Différence de niveau entre carrelage et parquet : un problème fréquent en petit espace
Un carrelage collé sur chape atteint une épaisseur totale différente de celle d’un parquet flottant posé sur sous-couche. L’écart se situe souvent autour de quelques millimètres, parfois davantage selon le format du carreau et l’épaisseur de la colle. Dans un grand séjour, un léger décalage passe inaperçu. Dans une pièce où l’on circule constamment entre la table et le canapé, une marche de quelques millimètres se sent sous le pied à chaque passage.
Pour corriger ce décalage, la solution la plus fiable consiste à prévoir un ragréage différencié avant la pose. La zone destinée au parquet reçoit une couche de ragréage plus épaisse pour compenser l’écart. Cette étape se décide en amont : une fois les deux revêtements posés, il n’existe pas de rattrapage propre.
Les retours terrain divergent sur l’utilisation de sous-couches épaisses pour compenser le niveau. Certains poseurs ajoutent une sous-couche de forte densité sous le parquet flottant pour gagner un ou deux millimètres. La norme NF DTU 51.11 ne l’interdit pas explicitement, mais une sous-couche trop épaisse peut dégrader la stabilité de la lame et amplifier l’effet de rebond à la marche.

Carrelage effet bois ou vrai parquet : quel choix pour un salon-salle à manger unifié
Une alternative souvent évoquée consiste à poser du carrelage imitation parquet sur toute la surface, supprimant le problème de jonction. Le carrelage effet bois a beaucoup progressé en termes de rendu visuel. En revanche, il ne reproduit ni la souplesse ni la chaleur tactile du bois, ce qui se ressent dans un espace de vie où l’on marche pieds nus.
L’option inverse, un parquet massif ou contrecollé posé partout, pose un problème de résistance dans la zone repas. Les chutes de couverts, les pieds de chaise et les projections de liquide sollicitent le bois bien plus qu’un carrelage.

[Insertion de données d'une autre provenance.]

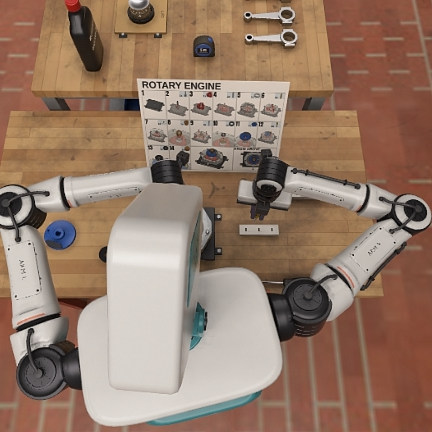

Le choix de deux matériaux distincts reste donc pertinent dans un petit salon-salle à manger, à condition d’anticiper les trois points techniques décrits plus haut : planéité du support, traitement de la jonction comme un joint de dilatation, et rattrapage de niveau avant pose. Le tracé de la jonction structure visuellement la pièce sans cloison, en délimitant la zone repas de l’espace détente par le sol lui-même.
Un dernier point mérite attention : le sens de pose du parquet. Dans une pièce étroite, orienter les lames dans le sens de la longueur agrandit visuellement l’espace. Si le carrelage adopte un format rectangulaire posé dans le même sens, la continuité visuelle entre les deux zones gagne en cohérence, même avec deux matériaux différents.